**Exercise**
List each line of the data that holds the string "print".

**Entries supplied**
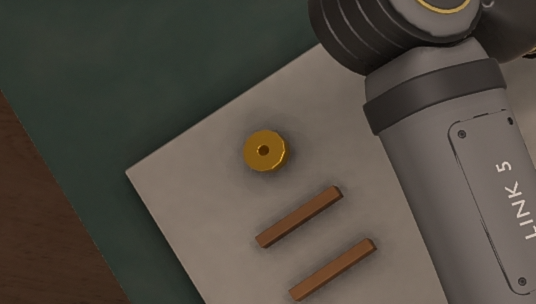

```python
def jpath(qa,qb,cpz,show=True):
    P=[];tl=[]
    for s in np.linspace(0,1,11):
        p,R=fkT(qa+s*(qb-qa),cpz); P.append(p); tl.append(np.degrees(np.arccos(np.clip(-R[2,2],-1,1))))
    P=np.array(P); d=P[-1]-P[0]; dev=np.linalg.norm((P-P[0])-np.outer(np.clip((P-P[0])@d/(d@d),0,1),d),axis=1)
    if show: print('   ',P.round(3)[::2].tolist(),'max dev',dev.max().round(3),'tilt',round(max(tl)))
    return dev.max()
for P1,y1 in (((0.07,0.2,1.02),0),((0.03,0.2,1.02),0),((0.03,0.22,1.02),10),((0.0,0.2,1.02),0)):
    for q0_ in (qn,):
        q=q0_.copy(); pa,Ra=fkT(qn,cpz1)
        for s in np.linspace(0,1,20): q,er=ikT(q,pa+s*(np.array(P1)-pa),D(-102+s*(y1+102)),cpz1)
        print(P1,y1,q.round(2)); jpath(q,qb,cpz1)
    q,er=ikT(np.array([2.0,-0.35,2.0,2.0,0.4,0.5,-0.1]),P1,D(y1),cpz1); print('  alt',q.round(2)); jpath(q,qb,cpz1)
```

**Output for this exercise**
    if show: print('   ',P.round(3)[::2].tolist(),'max dev',dev.max().round(3),'tilt',round(max(tl)))
        print(P1,y1,q.round(2)); jpath(q,qb,cpz1)
    q,er=ikT(np.array([2.0,-0.35,2.0,2.0,0.4,0.5,-0.1]),P1,D(y1),cpz1); print('  alt',q.round(2)); jpath(q,qb,cpz1)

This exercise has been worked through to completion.